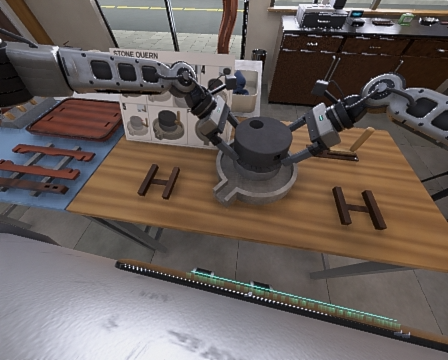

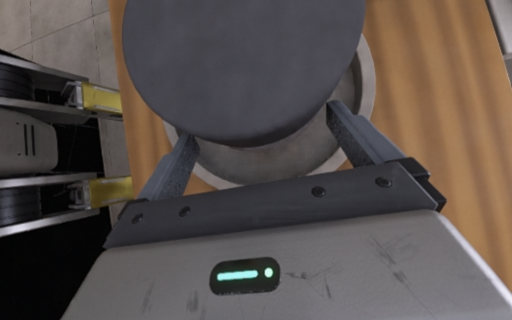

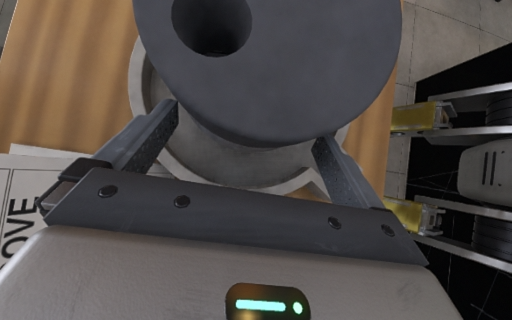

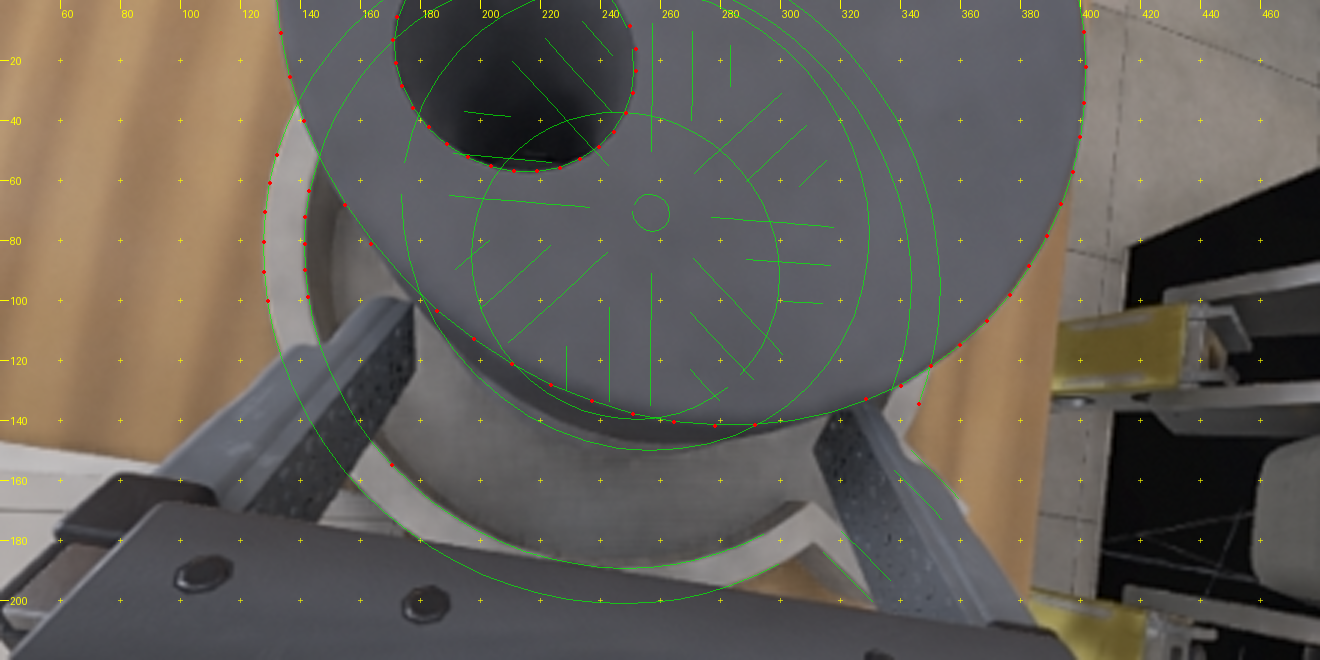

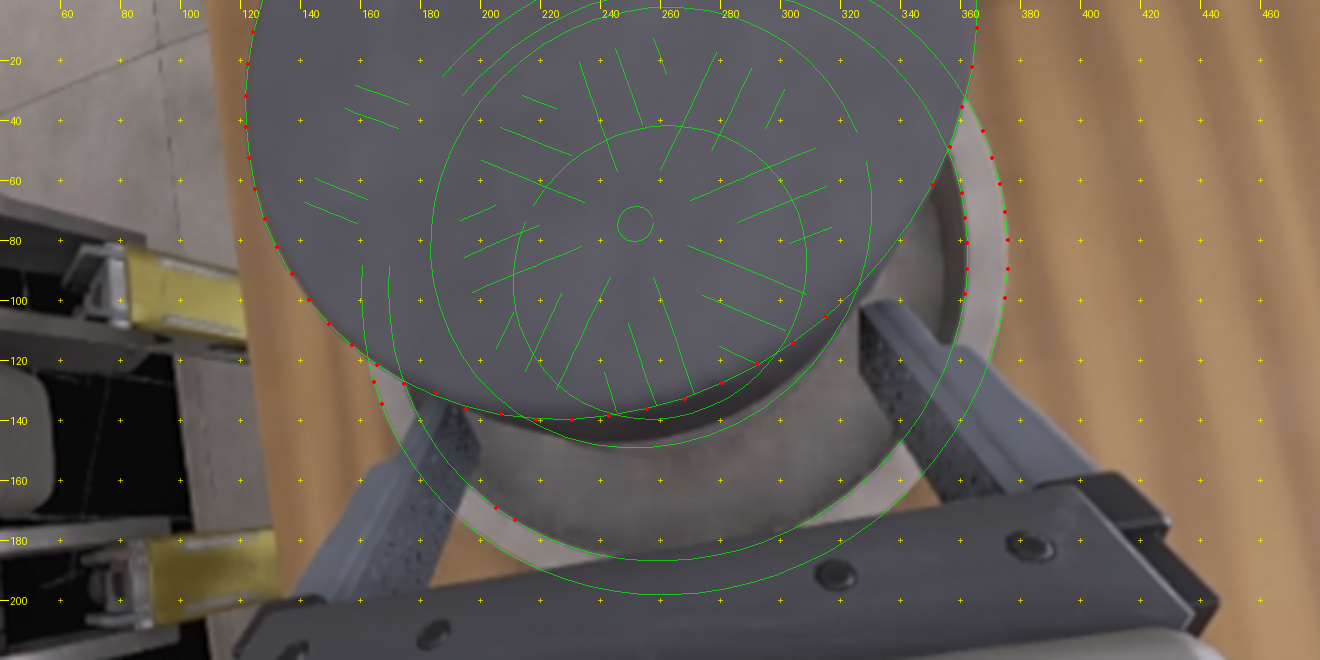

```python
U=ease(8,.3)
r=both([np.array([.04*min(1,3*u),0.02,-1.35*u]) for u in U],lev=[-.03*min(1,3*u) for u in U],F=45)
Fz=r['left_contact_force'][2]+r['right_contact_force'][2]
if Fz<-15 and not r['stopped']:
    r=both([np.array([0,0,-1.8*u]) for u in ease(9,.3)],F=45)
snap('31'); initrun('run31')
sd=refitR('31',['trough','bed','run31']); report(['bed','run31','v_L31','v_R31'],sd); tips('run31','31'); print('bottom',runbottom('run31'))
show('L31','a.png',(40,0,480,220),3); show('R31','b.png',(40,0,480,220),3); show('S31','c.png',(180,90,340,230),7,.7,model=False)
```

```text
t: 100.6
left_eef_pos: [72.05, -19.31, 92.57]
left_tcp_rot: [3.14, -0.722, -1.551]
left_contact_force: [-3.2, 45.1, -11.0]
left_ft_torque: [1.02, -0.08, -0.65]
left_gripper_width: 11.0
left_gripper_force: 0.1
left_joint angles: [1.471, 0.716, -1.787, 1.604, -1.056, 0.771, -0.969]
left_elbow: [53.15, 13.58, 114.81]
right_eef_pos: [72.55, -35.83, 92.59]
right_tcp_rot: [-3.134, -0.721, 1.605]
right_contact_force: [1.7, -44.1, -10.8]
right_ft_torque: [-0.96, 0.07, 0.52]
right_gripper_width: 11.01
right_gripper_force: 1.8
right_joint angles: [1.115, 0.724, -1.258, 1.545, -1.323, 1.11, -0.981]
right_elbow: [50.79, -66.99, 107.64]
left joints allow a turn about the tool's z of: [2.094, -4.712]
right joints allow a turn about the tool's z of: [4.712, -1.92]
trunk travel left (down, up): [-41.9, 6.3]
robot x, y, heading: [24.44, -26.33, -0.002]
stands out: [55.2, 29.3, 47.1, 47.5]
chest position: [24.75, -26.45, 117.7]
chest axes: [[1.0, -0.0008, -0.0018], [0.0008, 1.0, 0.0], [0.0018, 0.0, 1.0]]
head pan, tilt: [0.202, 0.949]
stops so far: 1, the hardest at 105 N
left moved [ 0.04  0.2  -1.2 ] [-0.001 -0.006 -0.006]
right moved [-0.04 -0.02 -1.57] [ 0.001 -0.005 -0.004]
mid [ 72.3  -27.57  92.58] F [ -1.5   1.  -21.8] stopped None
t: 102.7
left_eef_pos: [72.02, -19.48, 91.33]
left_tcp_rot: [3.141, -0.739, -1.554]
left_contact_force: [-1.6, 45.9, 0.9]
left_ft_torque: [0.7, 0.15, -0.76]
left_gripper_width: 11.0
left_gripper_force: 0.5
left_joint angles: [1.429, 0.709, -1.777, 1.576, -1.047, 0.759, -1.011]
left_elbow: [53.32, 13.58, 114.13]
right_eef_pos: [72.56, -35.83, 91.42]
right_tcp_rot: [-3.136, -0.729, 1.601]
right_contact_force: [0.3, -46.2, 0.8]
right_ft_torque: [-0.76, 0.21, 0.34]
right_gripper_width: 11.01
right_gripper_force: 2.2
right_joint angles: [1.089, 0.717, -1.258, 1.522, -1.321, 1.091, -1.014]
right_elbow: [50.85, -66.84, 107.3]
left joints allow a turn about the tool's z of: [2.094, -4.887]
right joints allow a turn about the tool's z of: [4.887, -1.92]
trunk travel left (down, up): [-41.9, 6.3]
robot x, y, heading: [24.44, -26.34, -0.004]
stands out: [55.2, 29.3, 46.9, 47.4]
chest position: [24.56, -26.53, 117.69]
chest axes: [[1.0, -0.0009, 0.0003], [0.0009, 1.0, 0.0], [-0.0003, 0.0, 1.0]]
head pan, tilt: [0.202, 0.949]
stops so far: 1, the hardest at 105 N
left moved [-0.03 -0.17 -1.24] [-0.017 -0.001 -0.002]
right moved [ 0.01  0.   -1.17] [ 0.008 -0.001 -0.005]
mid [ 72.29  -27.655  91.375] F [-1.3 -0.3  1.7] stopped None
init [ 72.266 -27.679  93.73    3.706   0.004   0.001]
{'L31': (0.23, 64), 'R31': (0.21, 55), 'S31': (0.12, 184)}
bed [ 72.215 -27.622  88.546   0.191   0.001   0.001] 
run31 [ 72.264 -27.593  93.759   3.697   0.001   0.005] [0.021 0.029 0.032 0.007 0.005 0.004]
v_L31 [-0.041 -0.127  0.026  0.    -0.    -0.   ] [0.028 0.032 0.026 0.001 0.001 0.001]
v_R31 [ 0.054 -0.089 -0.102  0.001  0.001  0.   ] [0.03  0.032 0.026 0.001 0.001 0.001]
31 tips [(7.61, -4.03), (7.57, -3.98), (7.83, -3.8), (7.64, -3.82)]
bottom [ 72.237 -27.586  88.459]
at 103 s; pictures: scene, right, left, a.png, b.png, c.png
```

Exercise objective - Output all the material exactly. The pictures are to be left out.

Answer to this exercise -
```python
U=ease(8,.3)
r=both([np.array([.04*min(1,3*u),0.02,-1.35*u]) for u in U],lev=[-.03*min(1,3*u) for u in U],F=45)
Fz=r['left_contact_force'][2]+r['right_contact_force'][2]
if Fz<-15 and not r['stopped']:
    r=both([np.array([0,0,-1.8*u]) for u in ease(9,.3)],F=45)
snap('31'); initrun('run31')
sd=refitR('31',['trough','bed','run31']); report(['bed','run31','v_L31','v_R31'],sd); tips('run31','31'); print('bottom',runbottom('run31'))
show('L31','a.png',(40,0,480,220),3); show('R31','b.png',(40,0,480,220),3); show('S31','c.png',(180,90,340,230),7,.7,model=False)
```

```text
t: 100.6
left_eef_pos: [72.05, -19.31, 92.57]
left_tcp_rot: [3.14, -0.722, -1.551]
left_contact_force: [-3.2, 45.1, -11.0]
left_ft_torque: [1.02, -0.08, -0.65]
left_gripper_width: 11.0
left_gripper_force: 0.1
left_joint angles: [1.471, 0.716, -1.787, 1.604, -1.056, 0.771, -0.969]
left_elbow: [53.15, 13.58, 114.81]
right_eef_pos: [72.55, -35.83, 92.59]
right_tcp_rot: [-3.134, -0.721, 1.605]
right_contact_force: [1.7, -44.1, -10.8]
right_ft_torque: [-0.96, 0.07, 0.52]
right_gripper_width: 11.01
right_gripper_force: 1.8
right_joint angles: [1.115, 0.724, -1.258, 1.545, -1.323, 1.11, -0.981]
right_elbow: [50.79, -66.99, 107.64]
left joints allow a turn about the tool's z of: [2.094, -4.712]
right joints allow a turn about the tool's z of: [4.712, -1.92]
trunk travel left (down, up): [-41.9, 6.3]
robot x, y, heading: [24.44, -26.33, -0.002]
stands out: [55.2, 29.3, 47.1, 47.5]
chest position: [24.75, -26.45, 117.7]
chest axes: [[1.0, -0.0008, -0.0018], [0.0008, 1.0, 0.0], [0.0018, 0.0, 1.0]]
head pan, tilt: [0.202, 0.949]
stops so far: 1, the hardest at 105 N
left moved [ 0.04  0.2  -1.2 ] [-0.001 -0.006 -0.006]
right moved [-0.04 -0.02 -1.57] [ 0.001 -0.005 -0.004]
mid [ 72.3  -27.57  92.58] F [ -1.5   1.  -21.8] stopped None
t: 102.7
left_eef_pos: [72.02, -19.48, 91.33]
left_tcp_rot: [3.141, -0.739, -1.554]
left_contact_force: [-1.6, 45.9, 0.9]
left_ft_torque: [0.7, 0.15, -0.76]
left_gripper_width: 11.0
left_gripper_force: 0.5
left_joint angles: [1.429, 0.709, -1.777, 1.576, -1.047, 0.759, -1.011]
left_elbow: [53.32, 13.58, 114.13]
right_eef_pos: [72.56, -35.83, 91.42]
right_tcp_rot: [-3.136, -0.729, 1.601]
right_contact_force: [0.3, -46.2, 0.8]
right_ft_torque: [-0.76, 0.21, 0.34]
right_gripper_width: 11.01
right_gripper_force: 2.2
right_joint angles: [1.089, 0.717, -1.258, 1.522, -1.321, 1.091, -1.014]
right_elbow: [50.85, -66.84, 107.3]
left joints allow a turn about the tool's z of: [2.094, -4.887]
right joints allow a turn about the tool's z of: [4.887, -1.92]
trunk travel left (down, up): [-41.9, 6.3]
robot x, y, heading: [24.44, -26.34, -0.004]
stands out: [55.2, 29.3, 46.9, 47.4]
chest position: [24.56, -26.53, 117.69]
chest axes: [[1.0, -0.0009, 0.0003], [0.0009, 1.0, 0.0], [-0.0003, 0.0, 1.0]]
head pan, tilt: [0.202, 0.949]
stops so far: 1, the hardest at 105 N
left moved [-0.03 -0.17 -1.24] [-0.017 -0.001 -0.002]
right moved [ 0.01  0.   -1.17] [ 0.008 -0.001 -0.005]
mid [ 72.29  -27.655  91.375] F [-1.3 -0.3  1.7] stopped None
init [ 72.266 -27.679  93.73    3.706   0.004   0.001]
{'L31': (0.23, 64), 'R31': (0.21, 55), 'S31': (0.12, 184)}
bed [ 72.215 -27.622  88.546   0.191   0.001   0.001] 
run31 [ 72.264 -27.593  93.759   3.697   0.001   0.005] [0.021 0.029 0.032 0.007 0.005 0.004]
v_L31 [-0.041 -0.127  0.026  0.    -0.    -0.   ] [0.028 0.032 0.026 0.001 0.001 0.001]
v_R31 [ 0.054 -0.089 -0.102  0.001  0.001  0.   ] [0.03  0.032 0.026 0.001 0.001 0.001]
31 tips [(7.61, -4.03), (7.57, -3.98), (7.83, -3.8), (7.64, -3.82)]
bottom [ 72.237 -27.586  88.459]
at 103 s; pictures: scene, right, left, a.png, b.png, c.png
```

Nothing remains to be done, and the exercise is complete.